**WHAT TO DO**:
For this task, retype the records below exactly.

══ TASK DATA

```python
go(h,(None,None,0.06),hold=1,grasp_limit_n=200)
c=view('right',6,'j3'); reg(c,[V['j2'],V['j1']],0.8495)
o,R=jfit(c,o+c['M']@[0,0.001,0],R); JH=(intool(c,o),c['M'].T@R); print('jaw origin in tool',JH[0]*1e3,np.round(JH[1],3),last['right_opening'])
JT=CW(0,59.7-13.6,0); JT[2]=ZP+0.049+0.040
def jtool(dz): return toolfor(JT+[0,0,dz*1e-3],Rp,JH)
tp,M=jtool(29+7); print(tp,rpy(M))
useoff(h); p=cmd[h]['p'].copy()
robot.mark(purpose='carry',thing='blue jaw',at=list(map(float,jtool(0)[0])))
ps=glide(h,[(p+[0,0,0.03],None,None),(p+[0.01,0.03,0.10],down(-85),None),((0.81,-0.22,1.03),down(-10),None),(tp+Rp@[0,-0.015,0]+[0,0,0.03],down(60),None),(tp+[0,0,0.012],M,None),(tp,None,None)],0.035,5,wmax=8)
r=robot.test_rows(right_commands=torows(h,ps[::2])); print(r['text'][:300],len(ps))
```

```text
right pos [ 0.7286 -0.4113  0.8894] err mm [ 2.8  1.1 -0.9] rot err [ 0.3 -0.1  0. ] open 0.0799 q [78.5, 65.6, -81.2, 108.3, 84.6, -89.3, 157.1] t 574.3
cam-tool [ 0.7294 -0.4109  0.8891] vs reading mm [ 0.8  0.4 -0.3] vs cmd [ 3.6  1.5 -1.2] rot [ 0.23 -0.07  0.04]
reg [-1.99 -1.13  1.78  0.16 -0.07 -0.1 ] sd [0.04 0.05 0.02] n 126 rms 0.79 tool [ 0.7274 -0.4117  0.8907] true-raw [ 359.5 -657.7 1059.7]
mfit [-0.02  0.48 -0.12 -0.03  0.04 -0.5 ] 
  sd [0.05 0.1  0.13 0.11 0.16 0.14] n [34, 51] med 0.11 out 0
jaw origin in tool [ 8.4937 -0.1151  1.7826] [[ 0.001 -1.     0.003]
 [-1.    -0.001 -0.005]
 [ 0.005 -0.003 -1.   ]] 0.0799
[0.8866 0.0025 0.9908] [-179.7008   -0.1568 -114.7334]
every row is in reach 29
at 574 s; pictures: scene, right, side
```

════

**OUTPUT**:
```python
go(h,(None,None,0.06),hold=1,grasp_limit_n=200)
c=view('right',6,'j3'); reg(c,[V['j2'],V['j1']],0.8495)
o,R=jfit(c,o+c['M']@[0,0.001,0],R); JH=(intool(c,o),c['M'].T@R); print('jaw origin in tool',JH[0]*1e3,np.round(JH[1],3),last['right_opening'])
JT=CW(0,59.7-13.6,0); JT[2]=ZP+0.049+0.040
def jtool(dz): return toolfor(JT+[0,0,dz*1e-3],Rp,JH)
tp,M=jtool(29+7); print(tp,rpy(M))
useoff(h); p=cmd[h]['p'].copy()
robot.mark(purpose='carry',thing='blue jaw',at=list(map(float,jtool(0)[0])))
ps=glide(h,[(p+[0,0,0.03],None,None),(p+[0.01,0.03,0.10],down(-85),None),((0.81,-0.22,1.03),down(-10),None),(tp+Rp@[0,-0.015,0]+[0,0,0.03],down(60),None),(tp+[0,0,0.012],M,None),(tp,None,None)],0.035,5,wmax=8)
r=robot.test_rows(right_commands=torows(h,ps[::2])); print(r['text'][:300],len(ps))
```

```text
right pos [ 0.7286 -0.4113  0.8894] err mm [ 2.8  1.1 -0.9] rot err [ 0.3 -0.1  0. ] open 0.0799 q [78.5, 65.6, -81.2, 108.3, 84.6, -89.3, 157.1] t 574.3
cam-tool [ 0.7294 -0.4109  0.8891] vs reading mm [ 0.8  0.4 -0.3] vs cmd [ 3.6  1.5 -1.2] rot [ 0.23 -0.07  0.04]
reg [-1.99 -1.13  1.78  0.16 -0.07 -0.1 ] sd [0.04 0.05 0.02] n 126 rms 0.79 tool [ 0.7274 -0.4117  0.8907] true-raw [ 359.5 -657.7 1059.7]
mfit [-0.02  0.48 -0.12 -0.03  0.04 -0.5 ] 
  sd [0.05 0.1  0.13 0.11 0.16 0.14] n [34, 51] med 0.11 out 0
jaw origin in tool [ 8.4937 -0.1151  1.7826] [[ 0.001 -1.     0.003]
 [-1.    -0.001 -0.005]
 [ 0.005 -0.003 -1.   ]] 0.0799
[0.8866 0.0025 0.9908] [-179.7008   -0.1568 -114.7334]
every row is in reach 29
at 574 s; pictures: scene, right, side
```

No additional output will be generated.